Luca Evans (OC Register)  —  LOS ANGELES — Jay Fair never really had a handshake with someone before he came to USC.

Sure, he might have slapped hands with a fellow receiver, back when he was at Auburn. But not like this.

After finding a rhythm with veteran Kyron Hudson on Thursday, Fair has checked off individual, customized handshakes with every wideout in USC’s room. He still lags behind. Sophomores Zachariah Branch and Ja’Kobi Lane have between 15 and 20 with various members of the program.

There is a pride in this, evident in the smile on Branch’s face Thursday. Fingers lock in intricate two-step dances across practice turf, claps and sways as complicated as the routes they memorize from Lincoln Riley’s playbook. Branch, the sophomore burner, recently struck up a new routine with Georgetown grad transfer Asante Das – only to find it was too complex for the sticky gloves they wore.

“The part we do it is like this,” Branch mimed Thursday, pretending to interlace and twist his fingers, “and our hands keep getting stuck. So I’m like, ‘All right, don’t really grab my pinky.”

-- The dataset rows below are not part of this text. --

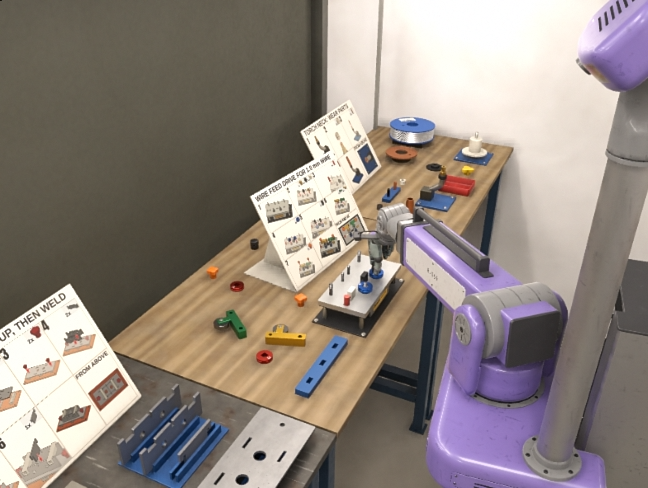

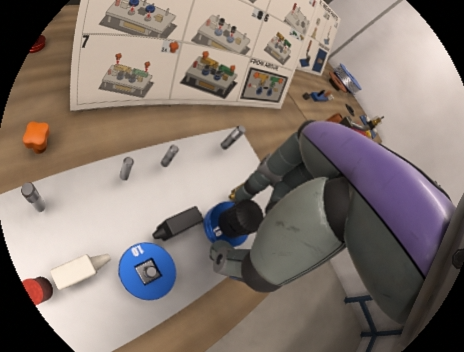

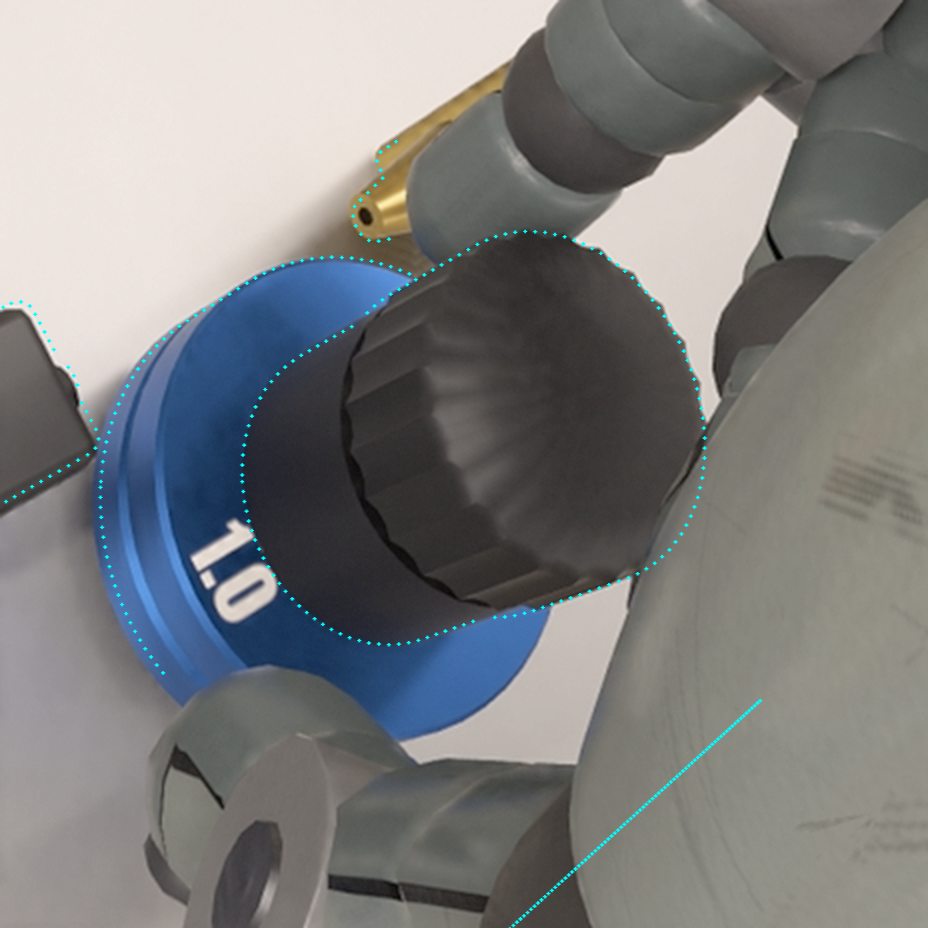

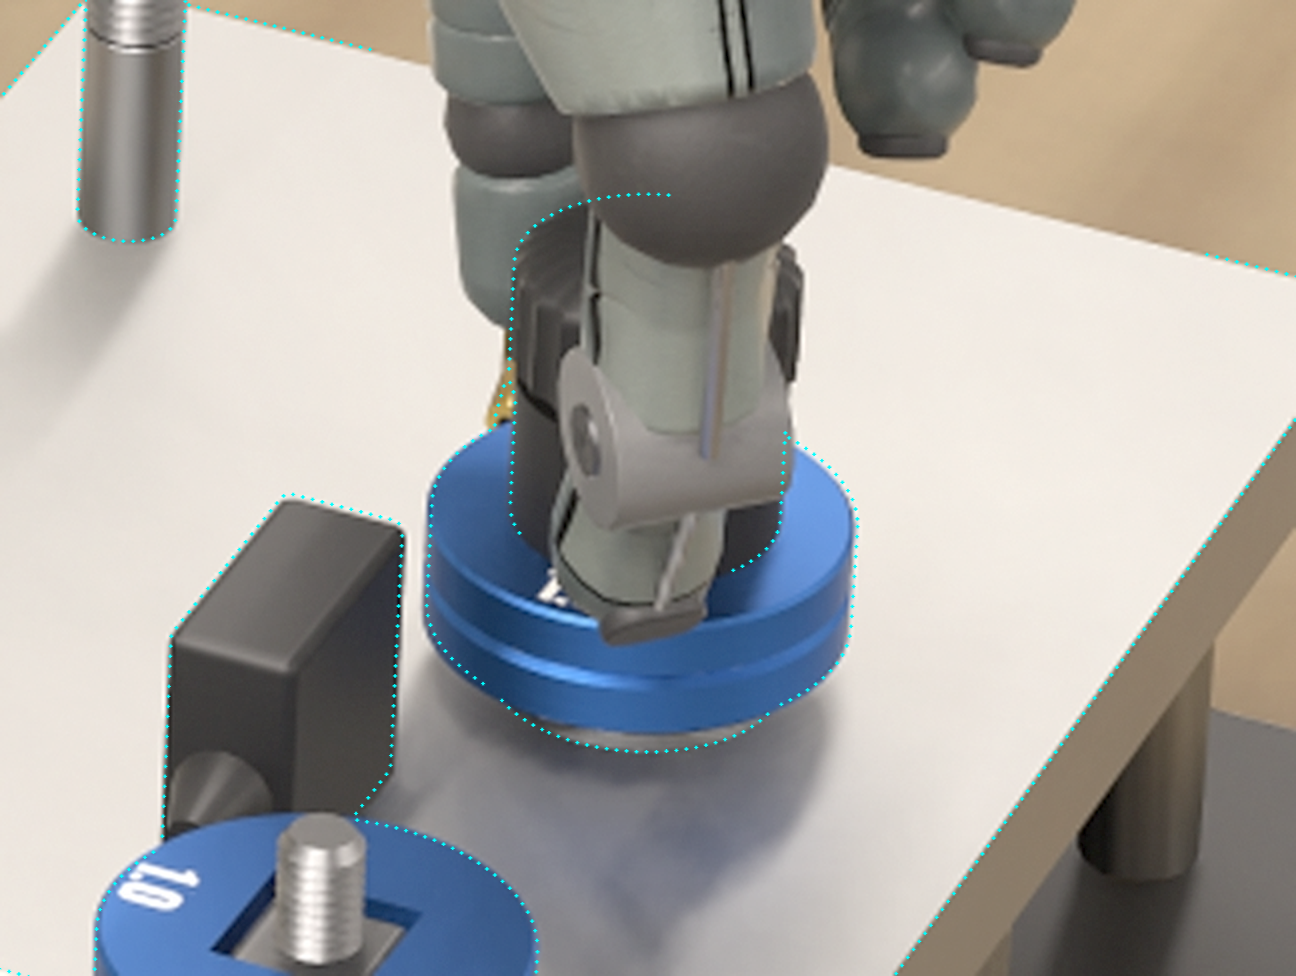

For a few minutes each morning at Howard Jones Field, USC’s fall camp briefly transforms into an exhibition for the exuberance of a youthful receiver room. They will hit their handshakes, trotting between pass-catching lines. They will shout for a student assistant to switch the song booming over loud field speakers, and sometimes Branch or sophomore Makai Lemon will run over to the aux (cable) and take DJ matters into their own hands. They will show off in individuals, Lane stretching every inch of his 6-foot-4 frame in a vertical leap or Branch reaching cross-body for a one-armed pluck.

Fair, too, didn’t feel much stability within his offense before he came to USC, finishing as Auburn’s second-leading receiver with just 324 yards in 2023. That’s changed, with the sophomore talent surrounding him at USC. They are ready – all of them, from Branch to Lane to Lemon to Duce Robinson – for expanded roles, and show it those mornings on Howard Jones.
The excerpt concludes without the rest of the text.